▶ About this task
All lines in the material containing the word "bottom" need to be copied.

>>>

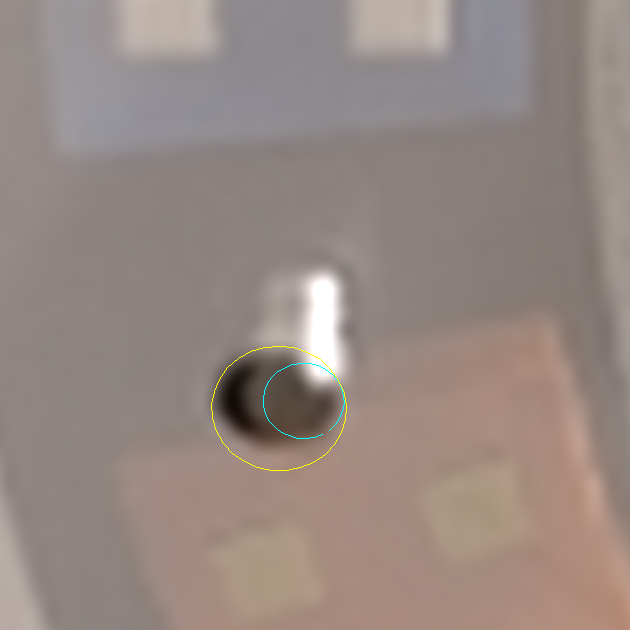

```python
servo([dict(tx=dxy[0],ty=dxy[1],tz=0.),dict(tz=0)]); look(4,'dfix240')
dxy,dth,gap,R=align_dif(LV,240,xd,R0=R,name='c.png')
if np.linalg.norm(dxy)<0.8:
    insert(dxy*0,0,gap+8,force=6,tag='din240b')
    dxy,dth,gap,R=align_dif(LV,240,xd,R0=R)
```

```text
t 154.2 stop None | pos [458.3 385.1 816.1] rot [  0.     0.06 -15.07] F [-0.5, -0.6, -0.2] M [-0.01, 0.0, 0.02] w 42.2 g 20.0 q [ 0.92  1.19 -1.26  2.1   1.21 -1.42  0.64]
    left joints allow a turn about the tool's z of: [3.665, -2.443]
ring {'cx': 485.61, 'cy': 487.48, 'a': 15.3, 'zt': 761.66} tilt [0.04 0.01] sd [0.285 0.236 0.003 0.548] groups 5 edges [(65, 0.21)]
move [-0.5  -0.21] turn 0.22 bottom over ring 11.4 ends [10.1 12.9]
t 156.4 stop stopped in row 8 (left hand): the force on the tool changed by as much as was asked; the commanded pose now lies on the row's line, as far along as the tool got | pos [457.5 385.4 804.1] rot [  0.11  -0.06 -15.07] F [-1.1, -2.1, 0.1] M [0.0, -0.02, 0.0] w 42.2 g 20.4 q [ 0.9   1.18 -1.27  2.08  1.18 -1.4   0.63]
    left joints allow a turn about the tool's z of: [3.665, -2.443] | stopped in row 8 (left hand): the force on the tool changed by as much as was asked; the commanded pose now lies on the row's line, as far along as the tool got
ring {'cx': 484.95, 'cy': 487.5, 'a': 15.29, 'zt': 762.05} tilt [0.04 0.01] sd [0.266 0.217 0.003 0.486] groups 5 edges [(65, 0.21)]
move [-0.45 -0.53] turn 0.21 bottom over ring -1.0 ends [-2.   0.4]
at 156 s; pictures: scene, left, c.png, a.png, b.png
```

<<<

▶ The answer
move [-0.5  -0.21] turn 0.22 bottom over ring 11.4 ends [10.1 12.9]
move [-0.45 -0.53] turn 0.21 bottom over ring -1.0 ends [-2.   0.4]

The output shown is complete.